Category Archives: Wealth Week 12

Week 12- Wealth

(A post I had drafted but realized I never posted)

I think Shapiro’s book was really valuable. I really enjoyed that he explored the wealth gap. Back in Week 3 I spoke about how I was scared that Blacks would never truly be able to reduce this wealth gap. So to be able to look at all the different reasons why there is wealth gap between Blacks and Whites was nice. I especially liked how when he talked about inheritance he expanded besides just receiving monetary funds and possessions after one’s parents die to being offered financial help in any way shape or form. I think the example comparing Kathryn to Vivian was very helpful in conceptualizing that. I think all the interviews her performed were very helpful.

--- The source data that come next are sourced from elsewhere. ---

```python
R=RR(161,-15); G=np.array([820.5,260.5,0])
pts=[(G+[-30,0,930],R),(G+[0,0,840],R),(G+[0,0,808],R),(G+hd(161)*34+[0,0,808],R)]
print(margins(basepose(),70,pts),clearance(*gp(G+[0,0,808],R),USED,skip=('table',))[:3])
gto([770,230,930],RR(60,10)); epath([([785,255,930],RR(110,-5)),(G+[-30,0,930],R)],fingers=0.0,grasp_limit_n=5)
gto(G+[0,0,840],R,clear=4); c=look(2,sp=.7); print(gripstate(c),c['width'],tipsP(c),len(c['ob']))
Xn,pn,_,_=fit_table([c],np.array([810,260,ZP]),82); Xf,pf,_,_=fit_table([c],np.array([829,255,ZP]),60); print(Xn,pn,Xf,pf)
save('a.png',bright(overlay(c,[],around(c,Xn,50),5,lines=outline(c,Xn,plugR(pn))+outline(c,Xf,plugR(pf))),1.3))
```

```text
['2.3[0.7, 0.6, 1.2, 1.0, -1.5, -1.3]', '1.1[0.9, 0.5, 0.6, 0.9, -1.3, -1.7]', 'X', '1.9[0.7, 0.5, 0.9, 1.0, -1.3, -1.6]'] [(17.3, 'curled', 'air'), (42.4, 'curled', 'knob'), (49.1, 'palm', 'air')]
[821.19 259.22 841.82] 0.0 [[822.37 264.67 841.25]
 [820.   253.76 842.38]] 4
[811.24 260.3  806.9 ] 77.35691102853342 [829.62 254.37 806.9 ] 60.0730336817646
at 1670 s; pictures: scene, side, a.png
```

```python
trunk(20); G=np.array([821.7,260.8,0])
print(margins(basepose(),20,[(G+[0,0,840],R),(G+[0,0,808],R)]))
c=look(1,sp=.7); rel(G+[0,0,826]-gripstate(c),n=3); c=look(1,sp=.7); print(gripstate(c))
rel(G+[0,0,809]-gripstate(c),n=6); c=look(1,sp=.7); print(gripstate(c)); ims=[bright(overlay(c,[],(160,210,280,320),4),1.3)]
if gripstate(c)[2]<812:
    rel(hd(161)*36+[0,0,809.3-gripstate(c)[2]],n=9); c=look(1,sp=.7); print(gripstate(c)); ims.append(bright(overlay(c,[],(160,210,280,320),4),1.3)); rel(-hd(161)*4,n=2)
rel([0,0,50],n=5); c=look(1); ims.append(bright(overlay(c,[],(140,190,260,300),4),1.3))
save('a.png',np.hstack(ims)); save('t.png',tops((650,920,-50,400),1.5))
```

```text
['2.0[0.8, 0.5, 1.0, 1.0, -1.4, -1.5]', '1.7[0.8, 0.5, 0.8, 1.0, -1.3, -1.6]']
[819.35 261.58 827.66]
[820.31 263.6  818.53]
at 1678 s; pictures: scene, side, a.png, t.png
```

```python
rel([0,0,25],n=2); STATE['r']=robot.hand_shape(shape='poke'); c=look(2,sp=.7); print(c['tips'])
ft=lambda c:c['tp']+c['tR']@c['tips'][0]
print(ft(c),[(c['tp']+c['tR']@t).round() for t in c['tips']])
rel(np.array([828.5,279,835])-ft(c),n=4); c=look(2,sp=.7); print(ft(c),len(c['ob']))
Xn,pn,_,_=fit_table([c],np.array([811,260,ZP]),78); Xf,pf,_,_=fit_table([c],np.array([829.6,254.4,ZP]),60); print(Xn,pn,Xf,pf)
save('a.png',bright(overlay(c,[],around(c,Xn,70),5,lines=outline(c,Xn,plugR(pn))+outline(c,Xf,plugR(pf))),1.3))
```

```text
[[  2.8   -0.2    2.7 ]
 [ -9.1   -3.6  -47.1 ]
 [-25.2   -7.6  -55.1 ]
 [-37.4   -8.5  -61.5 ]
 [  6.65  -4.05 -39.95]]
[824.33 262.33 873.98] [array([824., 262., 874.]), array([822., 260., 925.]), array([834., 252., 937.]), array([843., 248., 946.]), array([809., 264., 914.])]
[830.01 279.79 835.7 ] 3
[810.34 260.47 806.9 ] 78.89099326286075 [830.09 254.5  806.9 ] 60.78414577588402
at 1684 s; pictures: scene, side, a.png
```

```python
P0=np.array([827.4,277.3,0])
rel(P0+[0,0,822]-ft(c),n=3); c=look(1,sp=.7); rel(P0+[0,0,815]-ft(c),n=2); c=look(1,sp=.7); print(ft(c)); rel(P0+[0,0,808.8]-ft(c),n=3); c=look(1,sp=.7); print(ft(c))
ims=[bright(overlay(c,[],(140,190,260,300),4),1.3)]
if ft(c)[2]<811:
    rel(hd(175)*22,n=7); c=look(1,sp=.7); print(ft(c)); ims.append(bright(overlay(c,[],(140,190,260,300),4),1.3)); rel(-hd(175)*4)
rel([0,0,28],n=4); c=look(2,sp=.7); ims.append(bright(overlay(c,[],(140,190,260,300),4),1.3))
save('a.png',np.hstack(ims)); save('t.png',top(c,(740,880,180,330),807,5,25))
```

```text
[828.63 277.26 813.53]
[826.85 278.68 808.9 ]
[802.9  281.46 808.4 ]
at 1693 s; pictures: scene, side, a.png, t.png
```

I liked how he used all different forms of research to support his claims. I do wonder what effects fixing the wealth gap will have on the rest of the Black community. What I mean by this is what tangible effects can we see after the wealth gap is reduced. One thing I can see happening is more upward mobility for Blacks because there will be more wealth and help to get them there. But will closing the wealth only really help Blacks in the middle or upper classes. If it does help poor Blacks, in what ways will it truly help them? I definitely think this wealth gap needs to go but I wonder how effective will ending the wealth gap be.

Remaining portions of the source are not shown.